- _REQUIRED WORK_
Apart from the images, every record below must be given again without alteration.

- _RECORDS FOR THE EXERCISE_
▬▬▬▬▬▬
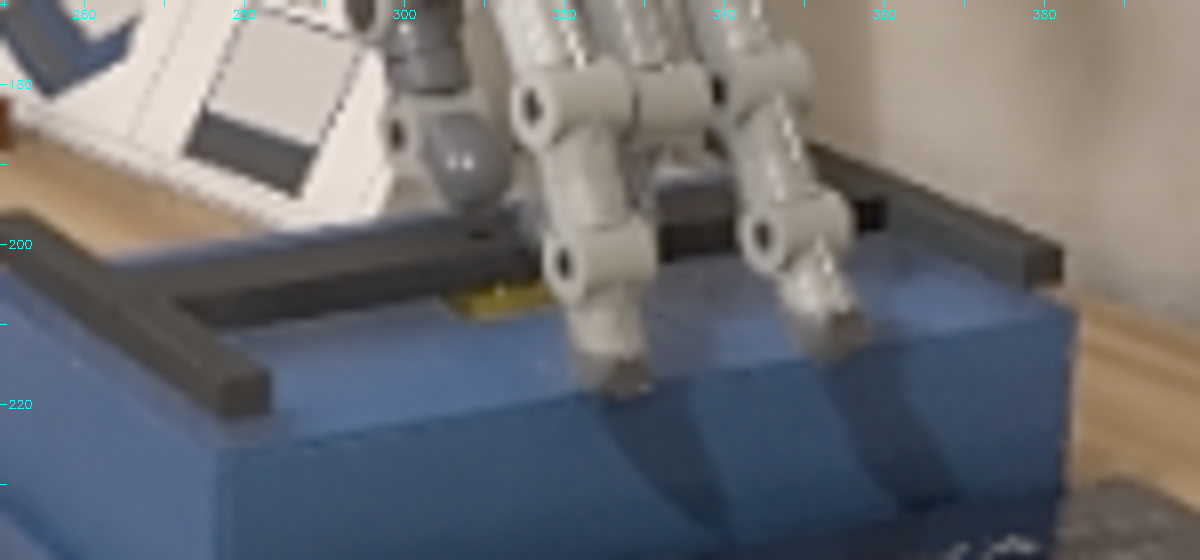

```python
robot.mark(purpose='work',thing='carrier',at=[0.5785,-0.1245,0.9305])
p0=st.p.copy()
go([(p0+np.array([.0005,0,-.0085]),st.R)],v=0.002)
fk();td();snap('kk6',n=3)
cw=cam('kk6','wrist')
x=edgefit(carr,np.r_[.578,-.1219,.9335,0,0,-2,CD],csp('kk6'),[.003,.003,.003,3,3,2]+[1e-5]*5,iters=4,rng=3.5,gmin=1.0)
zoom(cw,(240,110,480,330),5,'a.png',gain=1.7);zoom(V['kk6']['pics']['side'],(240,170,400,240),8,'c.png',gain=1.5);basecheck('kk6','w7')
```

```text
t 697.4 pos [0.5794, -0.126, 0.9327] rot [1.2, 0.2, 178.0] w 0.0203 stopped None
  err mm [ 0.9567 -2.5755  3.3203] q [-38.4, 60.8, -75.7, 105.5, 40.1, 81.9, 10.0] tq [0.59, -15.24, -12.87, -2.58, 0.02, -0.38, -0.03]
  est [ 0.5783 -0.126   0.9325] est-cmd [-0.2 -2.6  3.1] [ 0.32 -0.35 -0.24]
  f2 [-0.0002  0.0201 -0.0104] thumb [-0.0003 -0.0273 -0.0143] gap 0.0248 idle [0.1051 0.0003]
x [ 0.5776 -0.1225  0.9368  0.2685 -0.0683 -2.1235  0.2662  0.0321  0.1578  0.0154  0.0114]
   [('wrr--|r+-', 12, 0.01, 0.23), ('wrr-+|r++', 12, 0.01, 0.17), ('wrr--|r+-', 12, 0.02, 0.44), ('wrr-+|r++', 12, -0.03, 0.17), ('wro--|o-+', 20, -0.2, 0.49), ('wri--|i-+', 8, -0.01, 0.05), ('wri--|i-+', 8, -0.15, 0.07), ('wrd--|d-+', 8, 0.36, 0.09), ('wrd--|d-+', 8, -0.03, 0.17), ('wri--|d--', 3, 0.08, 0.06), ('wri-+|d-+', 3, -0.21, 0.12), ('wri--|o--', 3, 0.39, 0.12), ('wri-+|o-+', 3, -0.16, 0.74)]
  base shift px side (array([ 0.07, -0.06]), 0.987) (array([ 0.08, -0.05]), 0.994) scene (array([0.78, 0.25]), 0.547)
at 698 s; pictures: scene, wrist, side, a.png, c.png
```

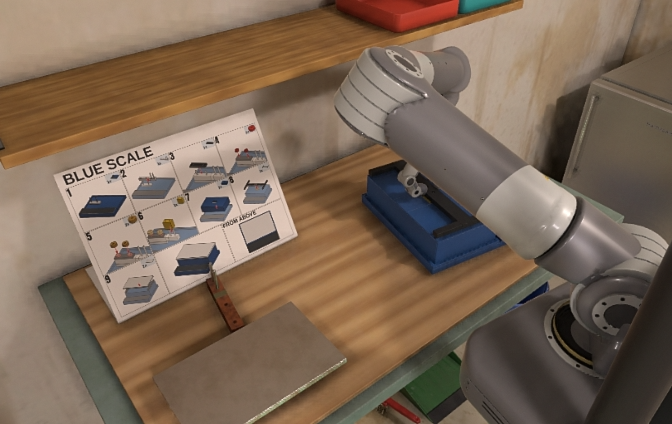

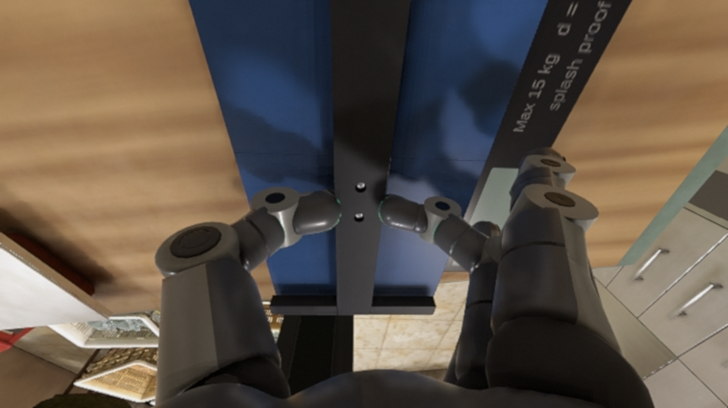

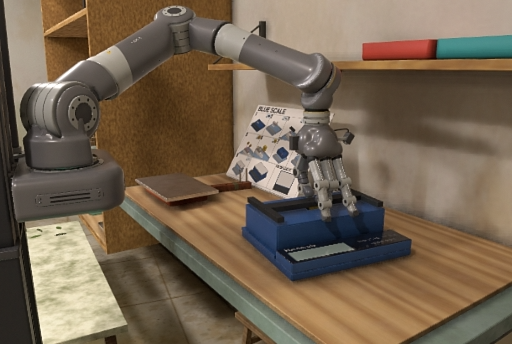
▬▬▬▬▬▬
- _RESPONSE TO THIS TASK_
```python
robot.mark(purpose='work',thing='carrier',at=[0.5785,-0.1245,0.9305])
p0=st.p.copy()
go([(p0+np.array([.0005,0,-.0085]),st.R)],v=0.002)
fk();td();snap('kk6',n=3)
cw=cam('kk6','wrist')
x=edgefit(carr,np.r_[.578,-.1219,.9335,0,0,-2,CD],csp('kk6'),[.003,.003,.003,3,3,2]+[1e-5]*5,iters=4,rng=3.5,gmin=1.0)
zoom(cw,(240,110,480,330),5,'a.png',gain=1.7);zoom(V['kk6']['pics']['side'],(240,170,400,240),8,'c.png',gain=1.5);basecheck('kk6','w7')
```

```text
t 697.4 pos [0.5794, -0.126, 0.9327] rot [1.2, 0.2, 178.0] w 0.0203 stopped None
  err mm [ 0.9567 -2.5755  3.3203] q [-38.4, 60.8, -75.7, 105.5, 40.1, 81.9, 10.0] tq [0.59, -15.24, -12.87, -2.58, 0.02, -0.38, -0.03]
  est [ 0.5783 -0.126   0.9325] est-cmd [-0.2 -2.6  3.1] [ 0.32 -0.35 -0.24]
  f2 [-0.0002  0.0201 -0.0104] thumb [-0.0003 -0.0273 -0.0143] gap 0.0248 idle [0.1051 0.0003]
x [ 0.5776 -0.1225  0.9368  0.2685 -0.0683 -2.1235  0.2662  0.0321  0.1578  0.0154  0.0114]
   [('wrr--|r+-', 12, 0.01, 0.23), ('wrr-+|r++', 12, 0.01, 0.17), ('wrr--|r+-', 12, 0.02, 0.44), ('wrr-+|r++', 12, -0.03, 0.17), ('wro--|o-+', 20, -0.2, 0.49), ('wri--|i-+', 8, -0.01, 0.05), ('wri--|i-+', 8, -0.15, 0.07), ('wrd--|d-+', 8, 0.36, 0.09), ('wrd--|d-+', 8, -0.03, 0.17), ('wri--|d--', 3, 0.08, 0.06), ('wri-+|d-+', 3, -0.21, 0.12), ('wri--|o--', 3, 0.39, 0.12), ('wri-+|o-+', 3, -0.16, 0.74)]
  base shift px side (array([ 0.07, -0.06]), 0.987) (array([ 0.08, -0.05]), 0.994) scene (array([0.78, 0.25]), 0.547)
at 698 s; pictures: scene, wrist, side, a.png, c.png
```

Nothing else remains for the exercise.